Sunday, 8 March 2015

How can the pause be both ‘false’ and caused by something?

Judith Curry asked Michael Mann:
"How can the pause be both ‘false’ and caused by something?"
She really did, if you do not believe me, here is the link to her blog post.

I have trouble seeing a contradiction, but I have seen this meme more often among the mitigation sceptics. Questions like, how can you claim there is no hiatus when so many scientists are studying it?

Let's first formulate it abstractly, then give a neutral example, before we go to the climate change case where some people suddenly become too creative.

Abstract

"How can the pause be false" can be translated to: how can you claim A is still related to t?

While "caused by something" can be translated to: A is also related to X, Y, and Z.

I hope the abstract case makes clear that you can claim that A is related to X, Y and Z without claiming that A is not related to t.

Neutral

The neutral, I hope, analogues argumentation would be: How can the claim that economic growth needs free markets, property rights and rule of law be true, at a time that economists are studying the influence of the [[Lehman Brothers]] crash on economic growth?

I know, analogies do not work in the climate "debate". Someone will always claim that they do not fit. Which is always right. That is why they are called analogies.

Climate

There is no statistically significant change in the trend. People who think they see that in a the temperature signal are often just shown a small part of the data and they overestimate the significance of short-term trends. The uncertainty in a 10-year trend is not 10 times as large as the uncertainty of a 100-year trend. A 10-year trend is 100 times more uncertain.

That there is no change in the temperature trend is visually clearly seen by these two elegant graphs made by Tamino.




What causes these deviations from the trend line or the deviations from the average model projections is naturally an interesting question. Something that climatologists used to simply call: natural variability, small stuff, impossible to understand in detail.

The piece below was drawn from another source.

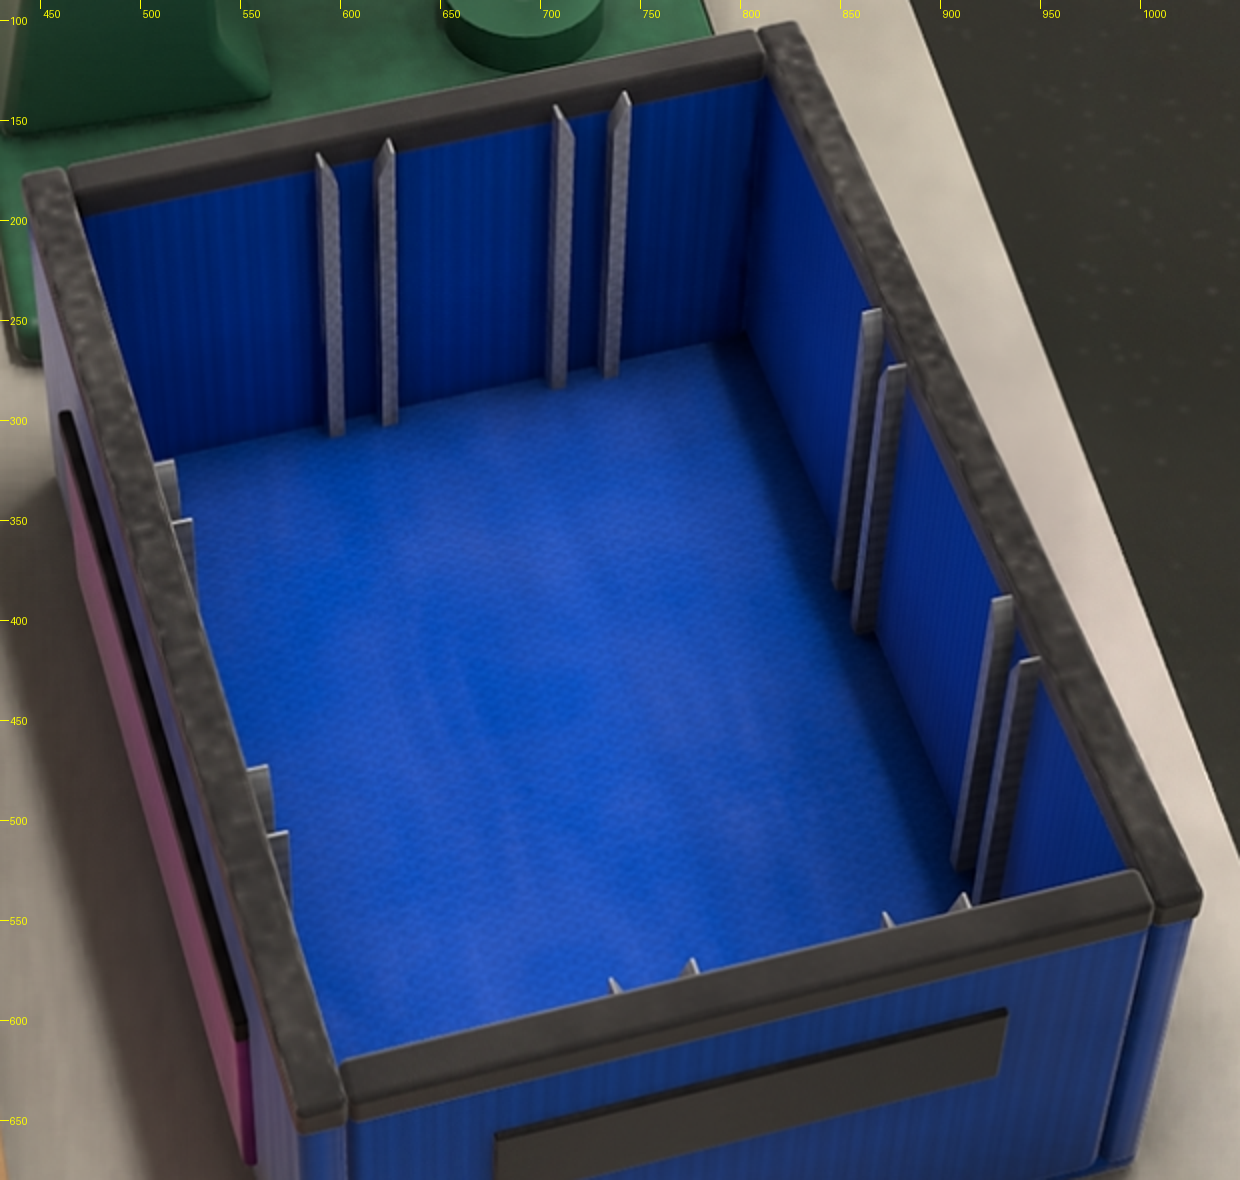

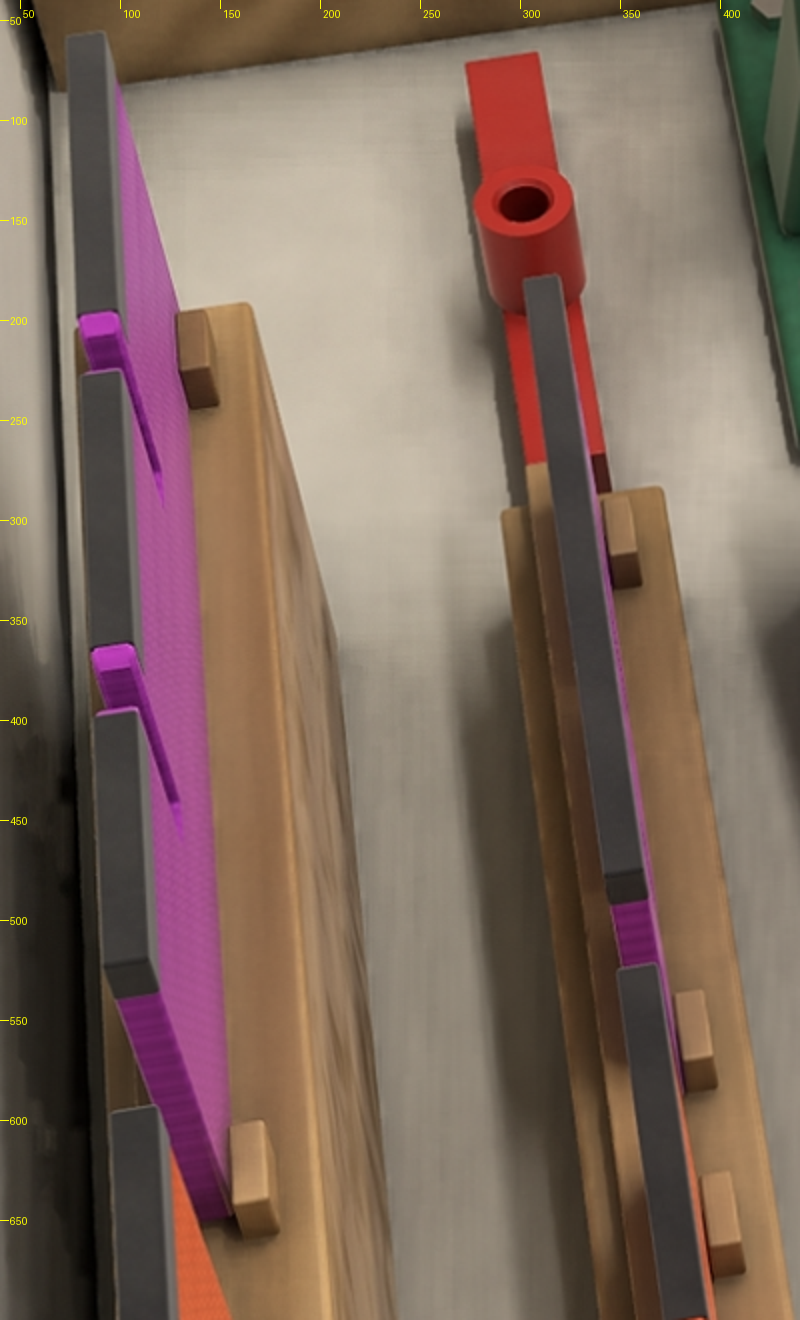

It is a great feat that climatologists now dare to say something about these minor deviations. Remember that we had more than half a degree of warming over many decades before climatologists said with any kind of confidence that global warming is real.

Even if these dare devils turn out to be wrong, it tells a lot about the quality of our modern climate monitoring capabilities, climate models and analysis tools, that scientists are willing to stick their neck out and say: I think I know what might have caused these minimal deviations of a tenth, maybe two tenth of a degree Celsius. Pretty amazing.




Related articles

Niamh Cahill, Stefan Rahmstorf and Andrew C. Parnell, 2015: Change points of global temperature. Environ. Res. Lett., 10, art. no. 084002, doi. doi:10.1088/1748-9326/10/8/084002. (open access)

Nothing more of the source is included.